This summer, I took on a role as an artist, developing and delivering workshops leading to a mass-participation digital art project called Cartwheel Borderlines Project.
Starting August 2011, I became involved with Cartwheel Arts community arts group in Heywood, Manchester, as part of a new team of artists. We planned out eight sessions customised to three groups of young carers or people in a similar position. Over these sessions, the plan was to help the indivuduals develop their confidence in digital technology (specifically sending an SMS text message or writing a Twitter ‘tweet’), develop their condfidence socially, to be creative using writing, story telling, crafts and drama, and also to have a bit of fun. The common theme throughout the sessions was borderlines, or what borders mean and how we cross them, or don’t cross them.
Combining these goals was our overall plan, to create a piece of mass-participation digital art.

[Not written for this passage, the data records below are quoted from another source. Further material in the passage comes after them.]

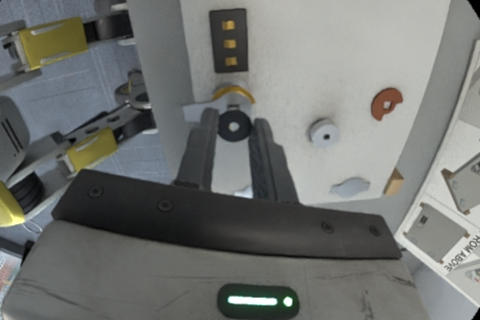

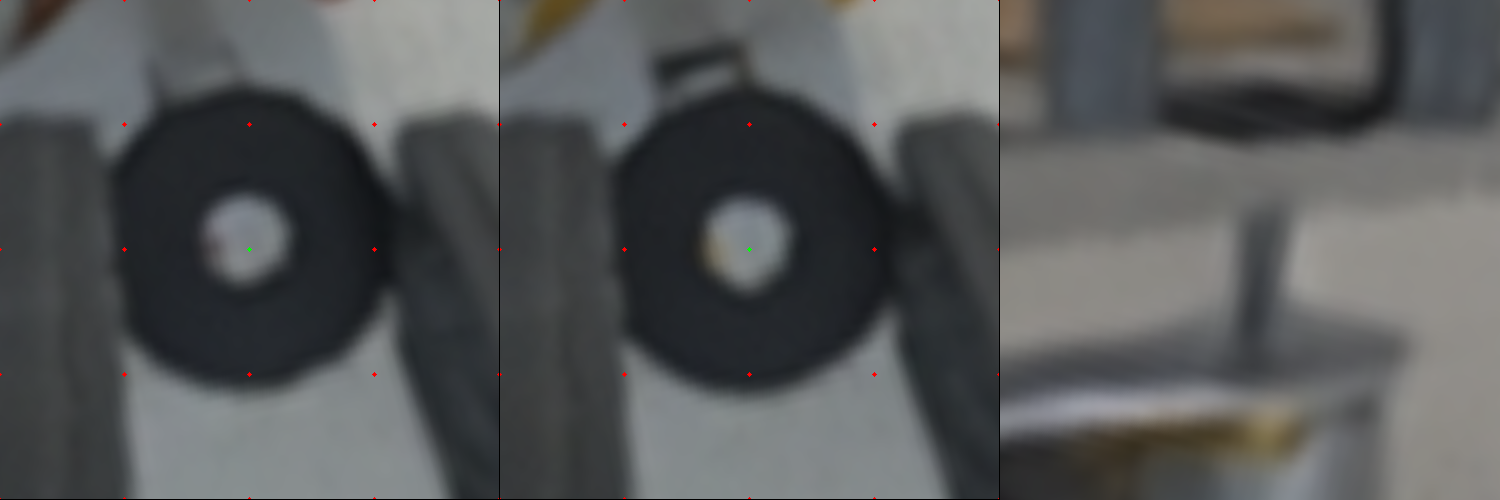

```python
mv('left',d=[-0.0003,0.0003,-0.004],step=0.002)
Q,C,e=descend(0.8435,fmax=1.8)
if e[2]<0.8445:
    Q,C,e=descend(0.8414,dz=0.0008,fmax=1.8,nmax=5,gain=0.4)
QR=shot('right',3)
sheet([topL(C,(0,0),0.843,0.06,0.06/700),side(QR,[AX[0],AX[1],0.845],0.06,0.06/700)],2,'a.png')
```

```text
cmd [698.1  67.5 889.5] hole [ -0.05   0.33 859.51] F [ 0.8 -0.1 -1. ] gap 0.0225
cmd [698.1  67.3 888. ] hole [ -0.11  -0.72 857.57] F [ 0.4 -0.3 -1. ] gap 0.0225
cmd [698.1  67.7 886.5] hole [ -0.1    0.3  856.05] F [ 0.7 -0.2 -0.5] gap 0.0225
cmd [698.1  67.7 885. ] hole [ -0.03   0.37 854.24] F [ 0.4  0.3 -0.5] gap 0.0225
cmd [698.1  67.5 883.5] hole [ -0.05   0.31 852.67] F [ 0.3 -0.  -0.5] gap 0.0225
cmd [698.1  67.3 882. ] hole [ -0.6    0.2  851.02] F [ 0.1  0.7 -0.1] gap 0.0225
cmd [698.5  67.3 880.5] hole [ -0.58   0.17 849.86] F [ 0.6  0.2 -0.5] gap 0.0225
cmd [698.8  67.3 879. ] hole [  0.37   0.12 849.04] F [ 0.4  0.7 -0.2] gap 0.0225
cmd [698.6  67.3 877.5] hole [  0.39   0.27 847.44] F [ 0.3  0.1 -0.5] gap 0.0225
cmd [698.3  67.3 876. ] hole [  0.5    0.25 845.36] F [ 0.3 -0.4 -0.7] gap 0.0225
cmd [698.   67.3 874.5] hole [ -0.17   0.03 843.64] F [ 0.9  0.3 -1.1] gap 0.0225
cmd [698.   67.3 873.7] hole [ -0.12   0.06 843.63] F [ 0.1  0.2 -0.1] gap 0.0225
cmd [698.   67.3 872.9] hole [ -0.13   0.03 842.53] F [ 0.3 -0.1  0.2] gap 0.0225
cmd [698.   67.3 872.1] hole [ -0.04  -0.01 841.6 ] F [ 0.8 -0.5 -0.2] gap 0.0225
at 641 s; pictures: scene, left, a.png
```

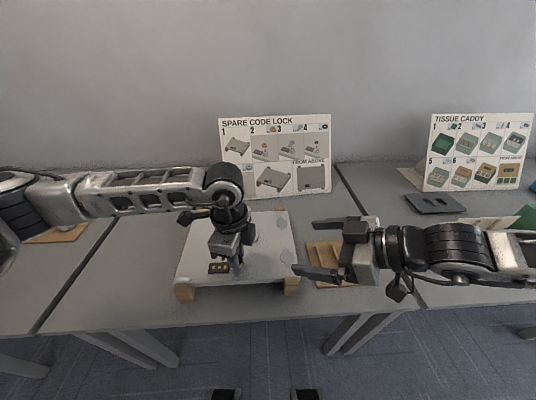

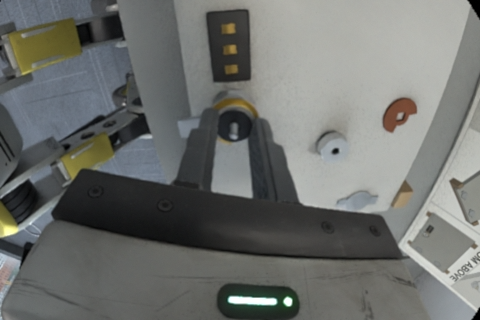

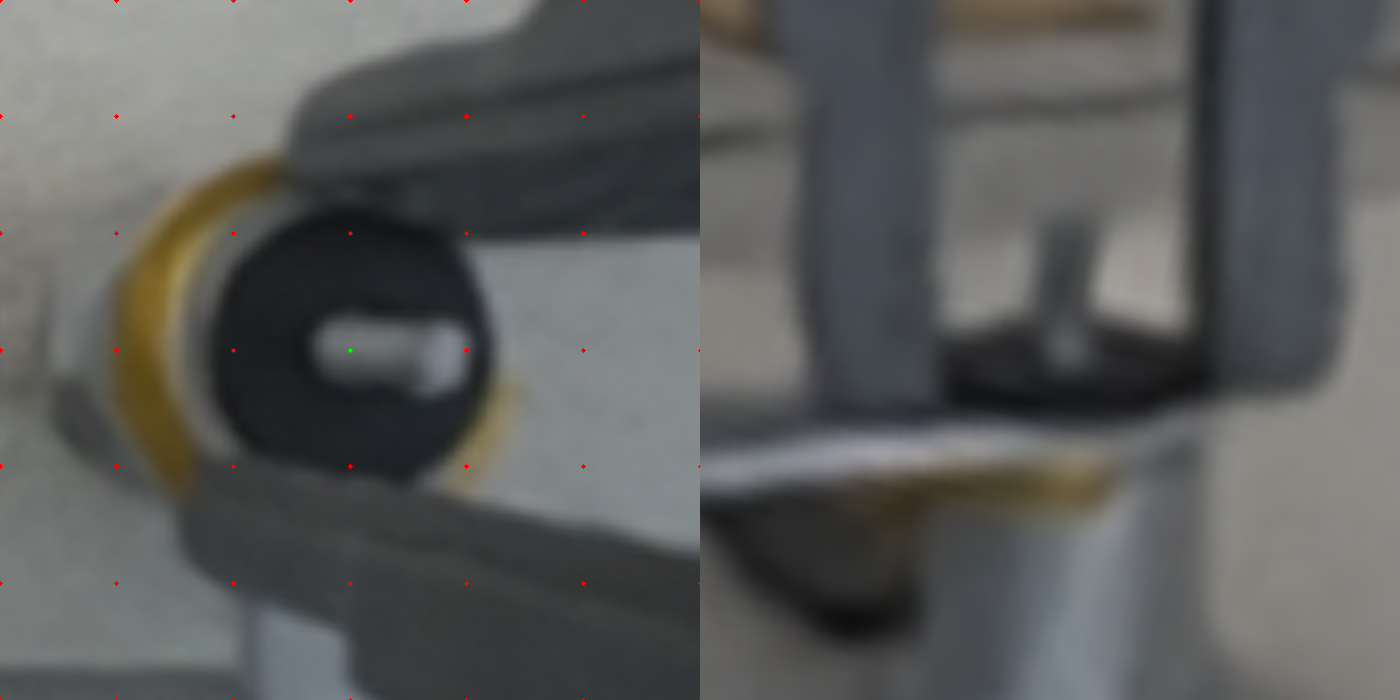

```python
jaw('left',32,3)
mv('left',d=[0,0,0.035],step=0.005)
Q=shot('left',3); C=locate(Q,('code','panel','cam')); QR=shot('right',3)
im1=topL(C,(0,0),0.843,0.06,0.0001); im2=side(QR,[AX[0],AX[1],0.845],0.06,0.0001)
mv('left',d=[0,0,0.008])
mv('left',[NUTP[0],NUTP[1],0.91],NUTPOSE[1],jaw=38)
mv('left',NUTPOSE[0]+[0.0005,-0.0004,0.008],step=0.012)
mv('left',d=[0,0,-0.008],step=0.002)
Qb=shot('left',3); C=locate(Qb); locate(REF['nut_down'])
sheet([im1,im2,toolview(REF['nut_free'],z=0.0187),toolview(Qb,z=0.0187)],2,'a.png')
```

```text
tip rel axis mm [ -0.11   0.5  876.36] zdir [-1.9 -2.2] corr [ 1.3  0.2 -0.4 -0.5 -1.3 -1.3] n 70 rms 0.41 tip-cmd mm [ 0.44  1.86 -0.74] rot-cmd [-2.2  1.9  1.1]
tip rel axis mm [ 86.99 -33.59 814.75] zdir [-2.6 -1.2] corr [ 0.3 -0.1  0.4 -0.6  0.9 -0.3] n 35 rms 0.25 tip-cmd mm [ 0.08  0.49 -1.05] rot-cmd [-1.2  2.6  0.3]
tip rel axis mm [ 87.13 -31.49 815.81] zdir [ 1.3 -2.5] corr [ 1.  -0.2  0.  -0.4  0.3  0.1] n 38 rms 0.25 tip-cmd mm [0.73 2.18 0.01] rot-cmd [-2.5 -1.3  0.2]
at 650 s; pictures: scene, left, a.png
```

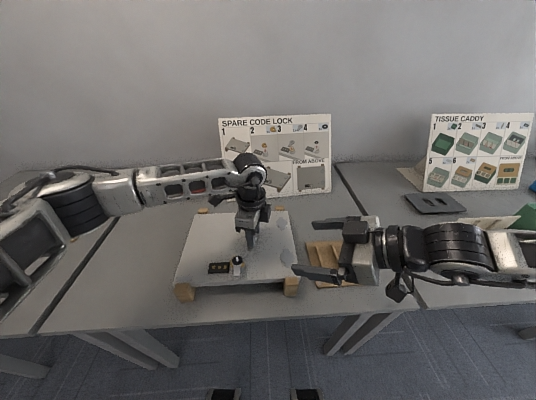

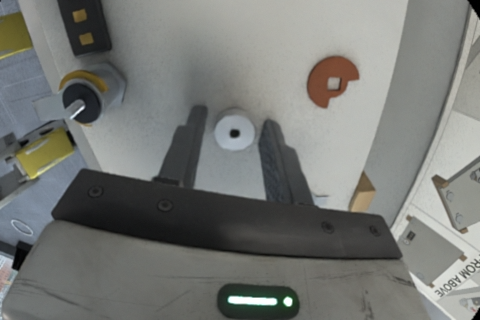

Inspired by such projects as Shift Happens and Manchester Time Piece, we decided to use our them of borderlines by getting each of the three groups to build a border-post or archway, erected in their local town centre of Bury, Rochdale and Oldham on 1st October, and ask anyone who passed by a simple question. The question was again to do with crossing borders, and time in the workshops had been allocated to developing the best question.
The digital part comes next. People could answer the “big question” by sending an SMS text message to a “magic number”, or by Tweeting using a particular hash-tag. Our web platform, the front-end of which I designed, would collect all those answers. There are filter options on the website to search for answers specific to one of the towns, to just show text messages, and similar other filters. (The back-end of the site was designed and built by Jamie Akhtar of Turn On Social, the first platform in the world to combine SMS and Twitter, that we know of.)
The answers to the three big questions, plus answers to questions from the workshops, are still up on the site. Have a look around, there are some really moving responses, some funny ones, and some quite personal remarks — easier to be personal in anonymous communication.
We ran a plenary session after the project ended, which was an opportunity to use some of the answers to write cut-and-paste poetry, as well as an evaulation excercise. These poems, plus writings and photos from many of the other sessions, are on the Borderlines Project Facebook group.
A little technical detail about the web platform.
The site is built in PHP with a MySQL database, plus services polling Twitter for latest messages using our hashtags. The SMS receive function from a Vodafone number has been manually crafted into this.
The front end is a 960.gs grid frame, HTML/CSS header and sidebar. The messages inside are loaded from an AJAX call every few seconds. There is some animation using JQuery.